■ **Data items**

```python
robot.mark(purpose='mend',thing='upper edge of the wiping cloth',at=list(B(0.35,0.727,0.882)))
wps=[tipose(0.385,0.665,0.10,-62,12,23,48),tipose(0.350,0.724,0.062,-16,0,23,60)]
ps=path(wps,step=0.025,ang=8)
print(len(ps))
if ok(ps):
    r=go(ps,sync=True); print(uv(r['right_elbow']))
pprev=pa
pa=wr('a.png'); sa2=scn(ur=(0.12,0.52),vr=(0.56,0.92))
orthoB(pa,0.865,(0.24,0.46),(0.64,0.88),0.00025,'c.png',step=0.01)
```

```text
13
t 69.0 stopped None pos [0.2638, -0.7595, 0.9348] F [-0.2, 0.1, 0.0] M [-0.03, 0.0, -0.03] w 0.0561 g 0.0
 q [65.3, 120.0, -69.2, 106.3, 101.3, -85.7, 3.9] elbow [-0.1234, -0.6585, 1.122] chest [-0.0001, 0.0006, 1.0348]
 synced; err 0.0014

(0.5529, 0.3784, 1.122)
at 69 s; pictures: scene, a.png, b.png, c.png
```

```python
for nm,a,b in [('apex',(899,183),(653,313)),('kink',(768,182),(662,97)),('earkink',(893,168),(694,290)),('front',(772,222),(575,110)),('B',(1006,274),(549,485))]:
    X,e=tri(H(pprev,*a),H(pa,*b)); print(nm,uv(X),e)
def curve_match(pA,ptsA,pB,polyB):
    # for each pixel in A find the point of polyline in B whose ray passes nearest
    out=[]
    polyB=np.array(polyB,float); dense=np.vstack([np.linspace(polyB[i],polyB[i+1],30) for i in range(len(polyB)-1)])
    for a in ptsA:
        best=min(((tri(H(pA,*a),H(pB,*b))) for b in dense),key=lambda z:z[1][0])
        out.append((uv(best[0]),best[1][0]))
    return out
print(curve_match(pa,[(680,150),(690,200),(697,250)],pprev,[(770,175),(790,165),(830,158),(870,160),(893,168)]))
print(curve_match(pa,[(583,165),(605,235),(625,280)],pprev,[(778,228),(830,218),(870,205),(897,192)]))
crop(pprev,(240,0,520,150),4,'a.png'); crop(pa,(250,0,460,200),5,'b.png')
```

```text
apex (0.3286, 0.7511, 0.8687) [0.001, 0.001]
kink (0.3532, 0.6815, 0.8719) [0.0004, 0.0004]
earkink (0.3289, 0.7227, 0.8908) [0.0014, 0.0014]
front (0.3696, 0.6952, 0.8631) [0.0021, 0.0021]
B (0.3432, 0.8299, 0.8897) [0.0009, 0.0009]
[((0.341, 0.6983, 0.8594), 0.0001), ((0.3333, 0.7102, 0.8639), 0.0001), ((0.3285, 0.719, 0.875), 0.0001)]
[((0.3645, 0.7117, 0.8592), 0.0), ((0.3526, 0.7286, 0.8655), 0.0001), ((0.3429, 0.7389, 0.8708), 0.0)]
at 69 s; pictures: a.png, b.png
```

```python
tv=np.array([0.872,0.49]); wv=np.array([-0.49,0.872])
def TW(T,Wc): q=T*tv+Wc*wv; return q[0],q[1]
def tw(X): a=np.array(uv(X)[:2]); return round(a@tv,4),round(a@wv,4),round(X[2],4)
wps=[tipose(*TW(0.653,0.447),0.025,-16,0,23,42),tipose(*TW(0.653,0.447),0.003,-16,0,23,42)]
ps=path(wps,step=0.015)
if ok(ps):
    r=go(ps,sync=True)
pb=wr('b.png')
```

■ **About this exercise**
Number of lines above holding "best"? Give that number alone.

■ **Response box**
2